In Table 3 we observed a high correlation between the DTI indices with the OARSI histology grades. The change in histology grades after injury correlated better with the changes in MD in the superficial layer than in the deep layer. This is consistent with the pattern of cartilage degradation observed in safranin-O stained sections, where the surface is the first to degrade, followed by a deterioration propagating down the cartilage. One factor that may explain the better correlation of the MD, compared with FA, is that the histology grades take into account the PG composition (via the safranin-O staining) and the cell death and, to a much lesser extent, the collagen damage³³. The pooled correlations are in line with a previous study on human samples with early cartilage damage (n=43) that reported a significant correlations of bulk MD ρ=0.55 (r=0.68 here, corresponding to ρ=0.69), MD in the superficial layer ρ=0.63 (r=0.77 here, corresponding to ρ=0.64), and bulk FA ρ=−0.26 (r=−0.51 here, corresponding to ρ=−0.34)¹⁷.

Our study had several limitations. First, we possessed a relatively small number of samples (three for each injury group), and the cartilage plugs were drawn from two subjects, therefore providing limited biological variability. However, despite the small sample size we were able to establish important connections between DTI and cartilage integrity and function, and show feasibility of this experimental set-up. Second, the cartilage-on-bone samples were extracted from different anatomical regions of the knee, since we worked with cartilage obtained from knee replacement surgery. This can potentially explain some variability present in the data. Third, we did not measure the matrix turnover, and so we did not have a standard of reference for the cartilage composition.
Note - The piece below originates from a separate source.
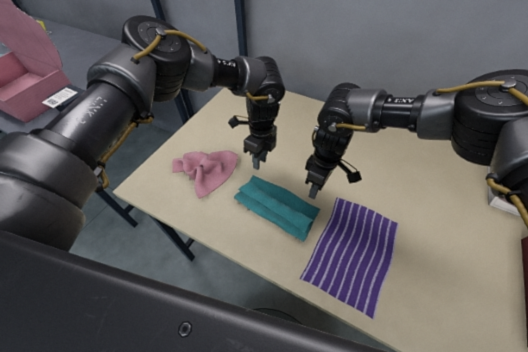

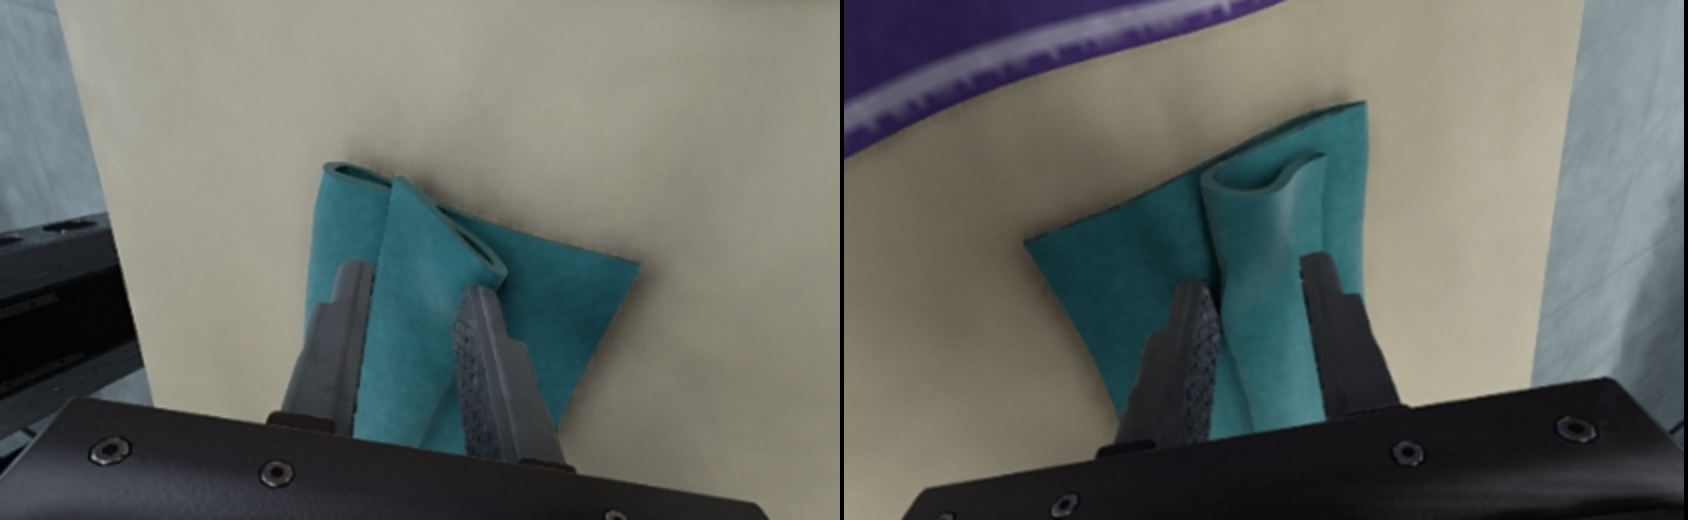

In conclusion, we have demonstrated the feasibility of a realistic in vitro experimental model of cartilage injury to help test the sensitivity and specificity of imaging biomarkers of cartilage integrity. Our experimental setup is performed in clinical scanners with the same sequences used in vivo, thus providing an interpretative framework for DTI clinical studies. In particular, we have shown that DTI is sensitive to track early changes in collagen and PG after injury and correlates with changes in biomechanics and histology. DTI biomarkers provide an advantage as surrogates of histology and biomechanics, since they promise real-time indicators in the diagnosis and the monitoring of the disease, with potential to accelerate clinical trials of new therapeutic interventions.